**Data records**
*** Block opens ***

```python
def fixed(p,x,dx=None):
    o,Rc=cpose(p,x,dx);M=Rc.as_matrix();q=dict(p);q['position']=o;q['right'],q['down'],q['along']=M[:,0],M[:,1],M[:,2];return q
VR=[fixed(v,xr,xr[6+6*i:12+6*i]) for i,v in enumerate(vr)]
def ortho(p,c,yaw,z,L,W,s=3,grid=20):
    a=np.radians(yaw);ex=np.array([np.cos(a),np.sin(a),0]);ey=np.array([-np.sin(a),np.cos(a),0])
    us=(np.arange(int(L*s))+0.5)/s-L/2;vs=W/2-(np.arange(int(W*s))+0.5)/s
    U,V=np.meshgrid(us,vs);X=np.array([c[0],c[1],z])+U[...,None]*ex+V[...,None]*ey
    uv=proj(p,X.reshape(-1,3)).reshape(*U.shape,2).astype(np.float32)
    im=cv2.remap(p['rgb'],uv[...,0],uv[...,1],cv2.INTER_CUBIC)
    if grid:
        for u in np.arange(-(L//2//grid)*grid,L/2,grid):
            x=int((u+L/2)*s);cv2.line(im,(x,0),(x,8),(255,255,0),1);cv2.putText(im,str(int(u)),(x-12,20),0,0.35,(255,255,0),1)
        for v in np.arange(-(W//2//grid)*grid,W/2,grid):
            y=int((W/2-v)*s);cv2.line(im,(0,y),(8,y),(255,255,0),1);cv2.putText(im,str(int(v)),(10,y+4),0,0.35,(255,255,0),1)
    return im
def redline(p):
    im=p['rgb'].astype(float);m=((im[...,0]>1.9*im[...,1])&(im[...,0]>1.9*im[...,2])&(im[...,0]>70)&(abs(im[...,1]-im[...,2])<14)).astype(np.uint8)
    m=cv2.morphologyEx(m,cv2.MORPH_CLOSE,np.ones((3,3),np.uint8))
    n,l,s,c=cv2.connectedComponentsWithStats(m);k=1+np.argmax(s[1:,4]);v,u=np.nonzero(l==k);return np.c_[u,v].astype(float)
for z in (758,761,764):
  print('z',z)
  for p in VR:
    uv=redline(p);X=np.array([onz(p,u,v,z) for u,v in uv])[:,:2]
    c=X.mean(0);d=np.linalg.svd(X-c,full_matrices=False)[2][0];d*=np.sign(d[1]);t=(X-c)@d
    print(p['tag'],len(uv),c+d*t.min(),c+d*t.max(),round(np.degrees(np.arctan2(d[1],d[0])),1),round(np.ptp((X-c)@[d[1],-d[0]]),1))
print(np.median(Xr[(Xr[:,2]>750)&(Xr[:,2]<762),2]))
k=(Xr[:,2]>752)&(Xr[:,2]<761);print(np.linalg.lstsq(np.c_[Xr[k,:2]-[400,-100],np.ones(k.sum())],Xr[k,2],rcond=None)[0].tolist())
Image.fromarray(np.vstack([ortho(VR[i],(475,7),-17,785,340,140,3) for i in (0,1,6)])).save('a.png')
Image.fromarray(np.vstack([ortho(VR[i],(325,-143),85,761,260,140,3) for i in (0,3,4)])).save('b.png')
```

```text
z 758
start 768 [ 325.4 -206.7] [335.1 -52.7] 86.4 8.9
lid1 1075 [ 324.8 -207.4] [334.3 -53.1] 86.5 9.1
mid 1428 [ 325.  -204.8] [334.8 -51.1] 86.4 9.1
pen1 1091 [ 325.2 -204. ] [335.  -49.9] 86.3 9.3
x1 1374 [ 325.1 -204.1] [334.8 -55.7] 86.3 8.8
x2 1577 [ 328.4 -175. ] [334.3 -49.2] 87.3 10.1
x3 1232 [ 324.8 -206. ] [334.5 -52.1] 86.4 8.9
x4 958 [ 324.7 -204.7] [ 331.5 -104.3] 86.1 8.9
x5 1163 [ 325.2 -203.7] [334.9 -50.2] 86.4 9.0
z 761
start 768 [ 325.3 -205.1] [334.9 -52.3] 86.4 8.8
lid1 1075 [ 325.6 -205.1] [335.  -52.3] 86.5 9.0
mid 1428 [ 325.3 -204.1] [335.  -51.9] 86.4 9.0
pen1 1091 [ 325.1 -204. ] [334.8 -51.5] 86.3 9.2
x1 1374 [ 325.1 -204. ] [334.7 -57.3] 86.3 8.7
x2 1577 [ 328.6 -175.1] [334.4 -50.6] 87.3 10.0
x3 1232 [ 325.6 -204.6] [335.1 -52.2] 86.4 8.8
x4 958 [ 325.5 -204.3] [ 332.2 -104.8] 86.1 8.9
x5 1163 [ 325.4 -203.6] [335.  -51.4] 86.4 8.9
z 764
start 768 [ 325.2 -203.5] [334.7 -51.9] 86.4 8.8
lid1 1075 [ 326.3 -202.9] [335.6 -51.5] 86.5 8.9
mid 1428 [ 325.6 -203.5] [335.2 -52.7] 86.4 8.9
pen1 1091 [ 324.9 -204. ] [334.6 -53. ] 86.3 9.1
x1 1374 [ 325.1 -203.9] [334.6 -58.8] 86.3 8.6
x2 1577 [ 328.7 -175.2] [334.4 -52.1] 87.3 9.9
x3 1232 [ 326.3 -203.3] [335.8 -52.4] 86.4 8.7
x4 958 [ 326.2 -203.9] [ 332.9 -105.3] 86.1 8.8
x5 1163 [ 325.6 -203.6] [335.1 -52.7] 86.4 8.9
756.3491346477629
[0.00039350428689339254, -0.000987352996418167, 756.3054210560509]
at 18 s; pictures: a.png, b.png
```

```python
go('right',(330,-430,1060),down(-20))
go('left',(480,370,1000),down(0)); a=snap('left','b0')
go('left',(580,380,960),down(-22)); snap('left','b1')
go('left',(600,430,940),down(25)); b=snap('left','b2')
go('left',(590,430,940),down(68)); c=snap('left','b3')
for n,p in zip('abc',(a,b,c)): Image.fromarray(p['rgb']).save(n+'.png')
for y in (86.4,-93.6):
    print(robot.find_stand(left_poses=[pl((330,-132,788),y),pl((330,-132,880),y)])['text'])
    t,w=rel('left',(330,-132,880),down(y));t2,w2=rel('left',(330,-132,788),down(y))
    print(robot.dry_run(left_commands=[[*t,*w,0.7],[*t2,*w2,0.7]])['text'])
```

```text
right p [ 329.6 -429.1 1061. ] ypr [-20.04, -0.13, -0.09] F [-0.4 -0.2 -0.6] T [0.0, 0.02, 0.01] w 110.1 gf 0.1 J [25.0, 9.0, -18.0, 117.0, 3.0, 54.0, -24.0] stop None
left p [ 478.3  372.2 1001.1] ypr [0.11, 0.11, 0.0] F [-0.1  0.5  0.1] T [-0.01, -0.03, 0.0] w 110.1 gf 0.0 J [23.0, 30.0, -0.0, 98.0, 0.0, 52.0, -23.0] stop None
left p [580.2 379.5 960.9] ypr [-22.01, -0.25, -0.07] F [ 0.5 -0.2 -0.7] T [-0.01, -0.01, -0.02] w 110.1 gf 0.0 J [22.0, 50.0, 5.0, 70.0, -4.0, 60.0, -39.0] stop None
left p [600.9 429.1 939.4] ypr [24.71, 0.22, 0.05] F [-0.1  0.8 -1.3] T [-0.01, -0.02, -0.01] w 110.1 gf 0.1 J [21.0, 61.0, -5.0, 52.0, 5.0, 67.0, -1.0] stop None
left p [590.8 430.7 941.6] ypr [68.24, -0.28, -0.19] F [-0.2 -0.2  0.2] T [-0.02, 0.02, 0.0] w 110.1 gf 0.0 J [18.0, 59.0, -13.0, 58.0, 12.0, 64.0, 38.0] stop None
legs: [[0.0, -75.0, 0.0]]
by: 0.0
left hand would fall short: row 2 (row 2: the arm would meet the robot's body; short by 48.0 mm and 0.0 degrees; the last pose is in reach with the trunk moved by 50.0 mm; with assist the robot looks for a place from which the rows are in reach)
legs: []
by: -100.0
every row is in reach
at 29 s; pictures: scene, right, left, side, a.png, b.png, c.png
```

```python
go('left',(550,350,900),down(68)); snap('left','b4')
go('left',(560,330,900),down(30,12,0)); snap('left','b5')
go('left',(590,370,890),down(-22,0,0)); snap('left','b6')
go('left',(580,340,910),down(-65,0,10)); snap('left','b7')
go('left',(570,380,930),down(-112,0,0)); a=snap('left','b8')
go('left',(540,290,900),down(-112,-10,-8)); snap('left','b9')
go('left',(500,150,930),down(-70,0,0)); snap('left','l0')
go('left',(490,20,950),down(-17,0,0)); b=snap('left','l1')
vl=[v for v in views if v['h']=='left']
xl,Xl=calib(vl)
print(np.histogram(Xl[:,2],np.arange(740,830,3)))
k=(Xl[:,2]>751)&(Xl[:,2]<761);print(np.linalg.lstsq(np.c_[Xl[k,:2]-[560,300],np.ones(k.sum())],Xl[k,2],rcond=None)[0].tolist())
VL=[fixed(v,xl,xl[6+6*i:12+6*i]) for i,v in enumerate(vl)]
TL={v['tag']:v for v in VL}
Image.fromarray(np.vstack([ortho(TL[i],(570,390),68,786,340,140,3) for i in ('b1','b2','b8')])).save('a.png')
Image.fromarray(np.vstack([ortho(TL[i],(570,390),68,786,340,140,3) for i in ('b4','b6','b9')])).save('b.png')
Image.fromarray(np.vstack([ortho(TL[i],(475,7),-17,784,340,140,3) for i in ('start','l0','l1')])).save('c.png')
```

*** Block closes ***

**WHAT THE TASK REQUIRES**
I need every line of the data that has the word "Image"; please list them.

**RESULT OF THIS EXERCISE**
Image.fromarray(np.vstack([ortho(VR[i],(475,7),-17,785,340,140,3) for i in (0,1,6)])).save('a.png')
Image.fromarray(np.vstack([ortho(VR[i],(325,-143),85,761,260,140,3) for i in (0,3,4)])).save('b.png')
for n,p in zip('abc',(a,b,c)): Image.fromarray(p['rgb']).save(n+'.png')
Image.fromarray(np.vstack([ortho(TL[i],(570,390),68,786,340,140,3) for i in ('b1','b2','b8')])).save('a.png')
Image.fromarray(np.vstack([ortho(TL[i],(570,390),68,786,340,140,3) for i in ('b4','b6','b9')])).save('b.png')
Image.fromarray(np.vstack([ortho(TL[i],(475,7),-17,784,340,140,3) for i in ('start','l0','l1')])).save('c.png')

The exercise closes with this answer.